Devemos notar ainda a forma como San Tiago Dantas identificava o Brasil, a partir de uma dimensão histórica, na dicotomia Ocidente x Oriente. Segundo ele, a experiência civilizatória realizada no nosso meio, a partir de um processo colonizador deliberado empregado por Portugal, iniciou um processo de transplantação da civilização ocidental. Este processo teria sido comunicado aos povos e continuaria a orientá-los após alcançarem a independência política, e, no caso das Américas espanhola e portuguesa, a partir da tentativa de implantação da civilização ocidental nos trópicos, aspecto irremediavelmente determinante da formação brasileira e das virtudes e vícios das suas políticas interna e externa.

Essa postura realça a ideia de "outro ocidente", termo que devemos a José Guilherme Merquior, também um pensador instigante do Brasil. Nas percepções do liberal Merquior e do trabalhista San Tiago a comum compreensão de que esse outro ocidente é a praia natural do Brasil, da sua cultura nacional e da sua diplomacia. Sintonia fina, contemporânea e mais ou menos coetânea entre dois intelectuais cujas reflexões sobre o tema separam-se no tempo por duas décadas, entre a dos 60 e a dos 80. Sintonia contemporânea que se pode dar também entre pensamentos não coetâneos, hipótese acolhida no universo compreensivo de um terceiro pensador brasileiro, Guerreiro Ramos, hoje mobilizado, com discutível precisão, por defensores da necessidade de “descolonização” do nosso pensamento político.

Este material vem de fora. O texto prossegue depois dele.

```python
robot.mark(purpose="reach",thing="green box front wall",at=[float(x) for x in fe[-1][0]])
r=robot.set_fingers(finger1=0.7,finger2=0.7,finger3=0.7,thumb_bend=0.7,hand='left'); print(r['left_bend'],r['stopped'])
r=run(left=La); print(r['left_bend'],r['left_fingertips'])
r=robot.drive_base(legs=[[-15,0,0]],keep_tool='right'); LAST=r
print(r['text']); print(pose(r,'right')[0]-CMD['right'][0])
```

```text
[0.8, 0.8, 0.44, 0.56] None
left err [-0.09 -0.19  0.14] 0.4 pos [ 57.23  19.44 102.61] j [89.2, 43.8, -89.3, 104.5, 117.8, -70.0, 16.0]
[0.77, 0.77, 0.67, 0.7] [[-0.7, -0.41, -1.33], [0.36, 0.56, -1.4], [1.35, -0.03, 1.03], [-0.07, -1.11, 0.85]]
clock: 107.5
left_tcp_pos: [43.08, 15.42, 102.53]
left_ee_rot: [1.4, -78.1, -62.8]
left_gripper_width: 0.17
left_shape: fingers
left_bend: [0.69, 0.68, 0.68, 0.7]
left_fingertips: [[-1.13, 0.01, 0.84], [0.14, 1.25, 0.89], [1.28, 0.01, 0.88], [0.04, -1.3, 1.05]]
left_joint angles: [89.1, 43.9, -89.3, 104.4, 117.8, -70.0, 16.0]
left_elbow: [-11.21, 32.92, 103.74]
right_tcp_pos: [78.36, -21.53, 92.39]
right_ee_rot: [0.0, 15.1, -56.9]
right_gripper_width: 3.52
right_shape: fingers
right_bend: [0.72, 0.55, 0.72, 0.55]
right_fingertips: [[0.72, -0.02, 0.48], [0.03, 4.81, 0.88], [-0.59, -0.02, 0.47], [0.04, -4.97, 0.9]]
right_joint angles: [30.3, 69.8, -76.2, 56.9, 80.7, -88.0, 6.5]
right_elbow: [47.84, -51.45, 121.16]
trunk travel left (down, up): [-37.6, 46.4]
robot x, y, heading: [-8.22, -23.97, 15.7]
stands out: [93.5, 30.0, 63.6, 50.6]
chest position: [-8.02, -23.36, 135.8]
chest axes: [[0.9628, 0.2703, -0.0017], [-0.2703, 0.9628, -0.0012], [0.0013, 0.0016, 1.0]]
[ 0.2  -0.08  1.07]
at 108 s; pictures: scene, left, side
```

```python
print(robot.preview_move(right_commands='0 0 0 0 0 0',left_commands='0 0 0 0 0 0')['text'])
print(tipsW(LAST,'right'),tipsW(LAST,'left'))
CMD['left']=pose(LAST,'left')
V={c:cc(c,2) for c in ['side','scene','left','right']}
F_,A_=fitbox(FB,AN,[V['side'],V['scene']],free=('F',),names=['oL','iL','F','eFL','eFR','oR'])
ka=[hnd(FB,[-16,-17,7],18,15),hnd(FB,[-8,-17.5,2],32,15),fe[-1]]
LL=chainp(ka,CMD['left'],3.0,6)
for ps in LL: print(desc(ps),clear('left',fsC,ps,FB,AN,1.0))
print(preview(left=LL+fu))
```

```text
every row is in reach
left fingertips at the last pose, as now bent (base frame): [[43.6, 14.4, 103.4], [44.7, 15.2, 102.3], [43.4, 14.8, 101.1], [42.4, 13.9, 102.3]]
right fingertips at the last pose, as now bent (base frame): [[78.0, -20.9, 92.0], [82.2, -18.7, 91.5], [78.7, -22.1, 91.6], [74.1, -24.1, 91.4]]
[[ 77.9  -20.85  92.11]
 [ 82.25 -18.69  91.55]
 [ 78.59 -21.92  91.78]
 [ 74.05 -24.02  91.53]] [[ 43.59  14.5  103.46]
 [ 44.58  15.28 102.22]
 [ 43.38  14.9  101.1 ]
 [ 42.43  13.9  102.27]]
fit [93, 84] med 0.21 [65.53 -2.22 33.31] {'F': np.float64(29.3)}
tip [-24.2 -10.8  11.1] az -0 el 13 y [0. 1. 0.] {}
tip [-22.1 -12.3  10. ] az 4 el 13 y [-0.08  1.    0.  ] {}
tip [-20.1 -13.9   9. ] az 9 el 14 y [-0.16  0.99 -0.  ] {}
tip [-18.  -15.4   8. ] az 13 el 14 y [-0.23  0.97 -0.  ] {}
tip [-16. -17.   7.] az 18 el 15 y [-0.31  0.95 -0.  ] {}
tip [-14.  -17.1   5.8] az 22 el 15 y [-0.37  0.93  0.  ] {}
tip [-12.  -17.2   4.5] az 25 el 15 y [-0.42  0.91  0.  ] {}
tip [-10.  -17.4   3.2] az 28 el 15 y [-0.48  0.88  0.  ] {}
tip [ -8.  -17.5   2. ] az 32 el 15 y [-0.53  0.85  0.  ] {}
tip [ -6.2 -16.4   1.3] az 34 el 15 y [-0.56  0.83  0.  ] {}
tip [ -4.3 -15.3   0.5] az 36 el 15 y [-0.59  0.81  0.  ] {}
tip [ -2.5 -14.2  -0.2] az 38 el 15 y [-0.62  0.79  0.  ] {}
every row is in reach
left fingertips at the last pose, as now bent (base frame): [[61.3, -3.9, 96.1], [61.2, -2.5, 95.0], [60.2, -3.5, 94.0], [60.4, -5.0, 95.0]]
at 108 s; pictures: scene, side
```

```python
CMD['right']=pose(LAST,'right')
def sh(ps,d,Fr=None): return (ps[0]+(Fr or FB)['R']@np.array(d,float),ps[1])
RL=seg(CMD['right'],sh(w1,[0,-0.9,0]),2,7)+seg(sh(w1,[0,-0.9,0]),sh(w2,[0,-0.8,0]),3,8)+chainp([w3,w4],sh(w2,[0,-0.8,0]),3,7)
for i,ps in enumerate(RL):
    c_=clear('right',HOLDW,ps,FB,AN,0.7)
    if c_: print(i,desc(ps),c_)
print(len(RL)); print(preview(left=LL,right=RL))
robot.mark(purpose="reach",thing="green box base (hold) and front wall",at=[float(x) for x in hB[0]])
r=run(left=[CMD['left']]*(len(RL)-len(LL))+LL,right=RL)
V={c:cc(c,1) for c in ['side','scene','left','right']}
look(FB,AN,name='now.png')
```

Pois é justamente nessa hipótese que se pode ler o discurso atual de Carney como portador de um pensamento político análogo.  Sem prejuízo da intensificação das relações comerciais com os países "do sul" (o próprio Canadá faz isso), a reação política global contra o trumpismo tem que superar a conversa do Sul Global.  Ir além dela. Mostra que o ocidente não é uma imagem do passado, inerte diante da ofensiva de um presidente autocrático à frente do governo de uma potência hegemônica. 

Sintonia com esse discurso inclusivo e não demarcatório de fronteiras ideológicas é caminho para o Brasil defender sua soberania sem negar laços tradicionais da sua trajetória histórica, colada a destinos de lugares onde a democracia política prosperou. Em outras palavras, outro ocidente, nunca anti-ocidente.  Tomara que o atual governo possa superar suas ambiguidades ideológicas e permitir que essa linha se desenvolva. O Brasil tem porte para isso e diplomacia capaz de cumprir essa missão nacional.